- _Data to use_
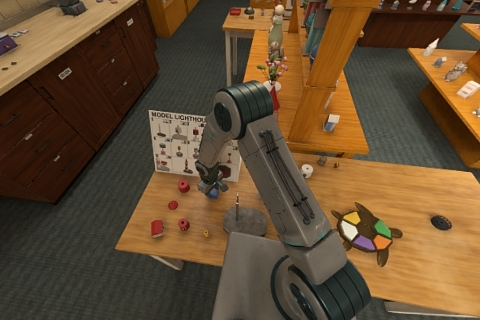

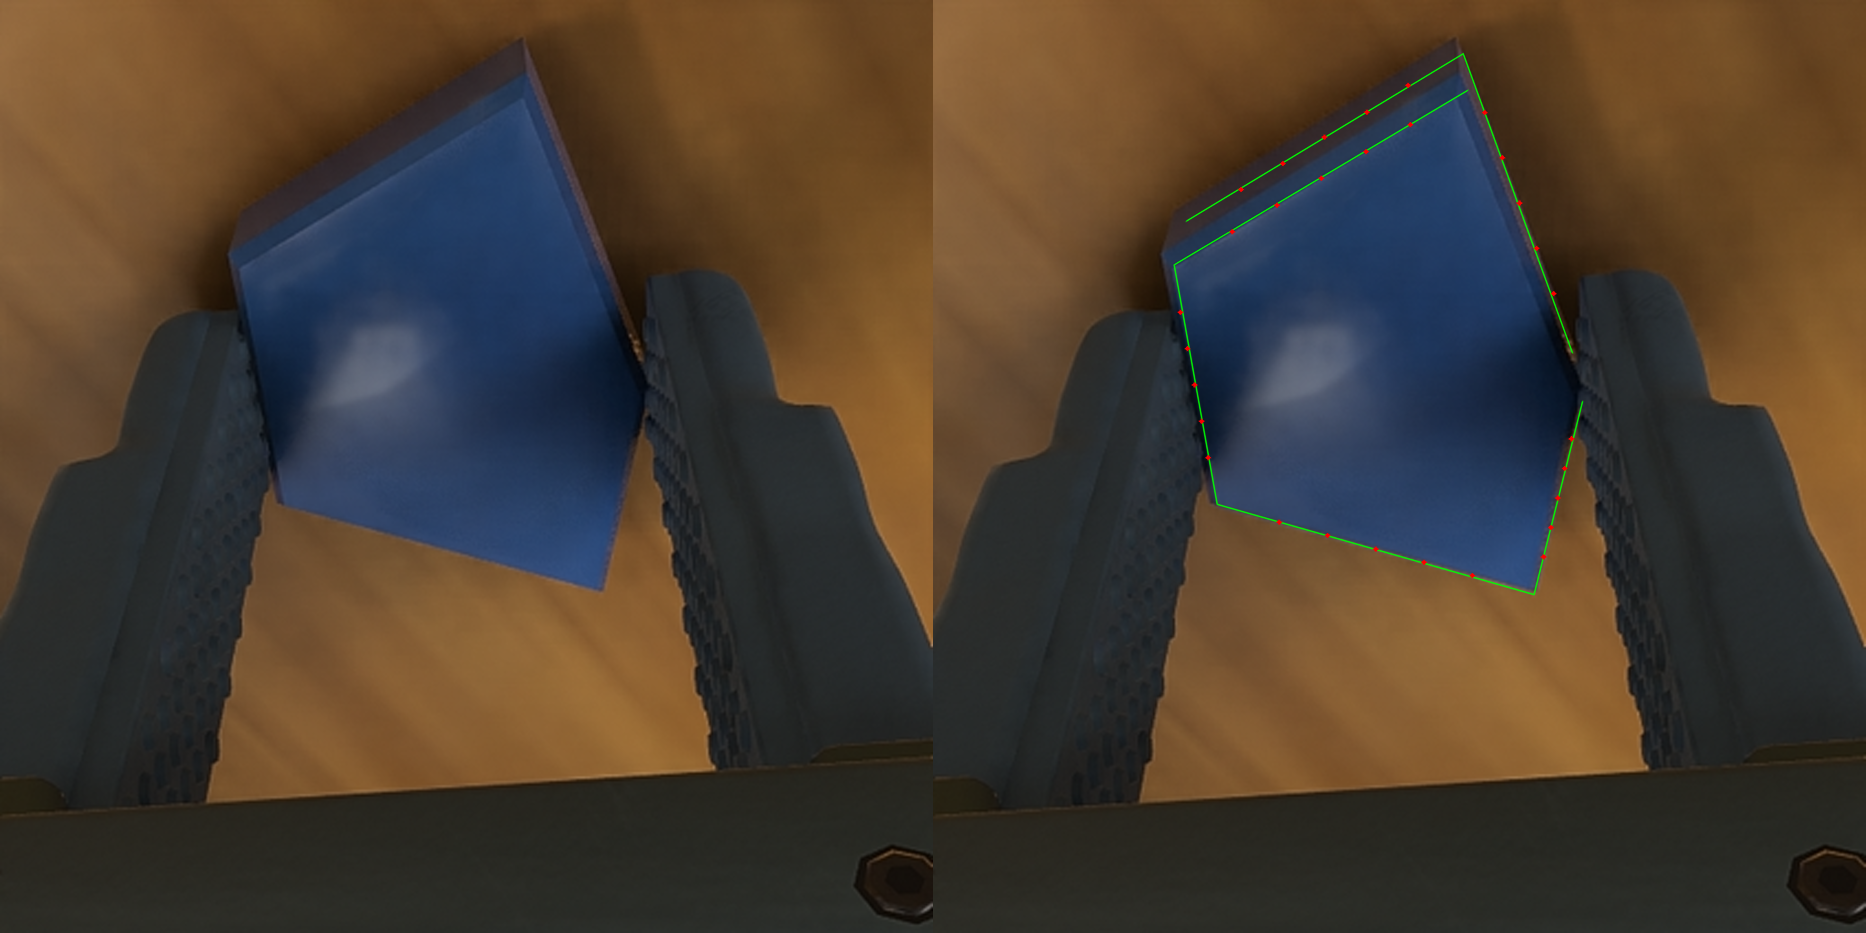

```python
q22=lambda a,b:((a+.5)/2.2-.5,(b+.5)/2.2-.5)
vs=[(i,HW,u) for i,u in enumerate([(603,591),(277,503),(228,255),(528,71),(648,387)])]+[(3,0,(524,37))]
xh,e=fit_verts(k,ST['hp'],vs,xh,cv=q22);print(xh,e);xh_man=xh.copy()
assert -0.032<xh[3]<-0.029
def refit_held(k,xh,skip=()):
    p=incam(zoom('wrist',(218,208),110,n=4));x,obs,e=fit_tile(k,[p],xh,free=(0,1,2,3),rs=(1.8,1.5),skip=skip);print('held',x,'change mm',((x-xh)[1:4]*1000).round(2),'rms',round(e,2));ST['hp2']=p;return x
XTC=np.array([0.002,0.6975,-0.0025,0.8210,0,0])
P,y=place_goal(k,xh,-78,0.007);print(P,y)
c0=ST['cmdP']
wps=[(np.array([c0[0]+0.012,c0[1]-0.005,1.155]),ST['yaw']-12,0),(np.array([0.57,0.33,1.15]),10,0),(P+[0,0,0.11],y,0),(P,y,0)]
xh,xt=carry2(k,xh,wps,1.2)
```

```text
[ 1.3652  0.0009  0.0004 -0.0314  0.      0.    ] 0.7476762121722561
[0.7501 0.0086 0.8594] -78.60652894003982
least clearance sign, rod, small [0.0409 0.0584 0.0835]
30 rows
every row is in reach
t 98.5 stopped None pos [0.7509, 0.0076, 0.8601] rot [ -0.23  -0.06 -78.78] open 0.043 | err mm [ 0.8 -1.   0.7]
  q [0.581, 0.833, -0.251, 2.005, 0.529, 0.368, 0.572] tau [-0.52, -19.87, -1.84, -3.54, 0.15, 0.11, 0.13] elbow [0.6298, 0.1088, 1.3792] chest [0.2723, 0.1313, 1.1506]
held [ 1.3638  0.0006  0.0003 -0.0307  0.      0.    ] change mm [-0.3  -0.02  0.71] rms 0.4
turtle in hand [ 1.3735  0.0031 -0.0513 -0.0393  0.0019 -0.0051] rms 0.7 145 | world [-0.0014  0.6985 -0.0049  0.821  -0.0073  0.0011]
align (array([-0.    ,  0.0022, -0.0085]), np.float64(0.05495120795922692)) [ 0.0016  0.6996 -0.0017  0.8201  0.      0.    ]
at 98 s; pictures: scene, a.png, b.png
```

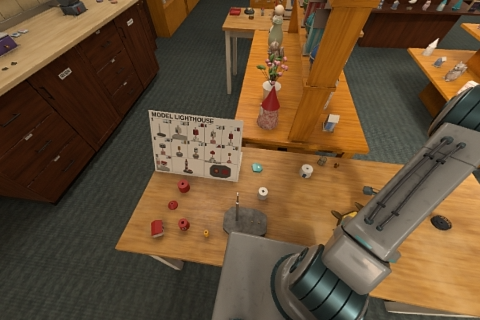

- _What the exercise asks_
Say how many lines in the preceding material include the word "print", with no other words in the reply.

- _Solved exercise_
3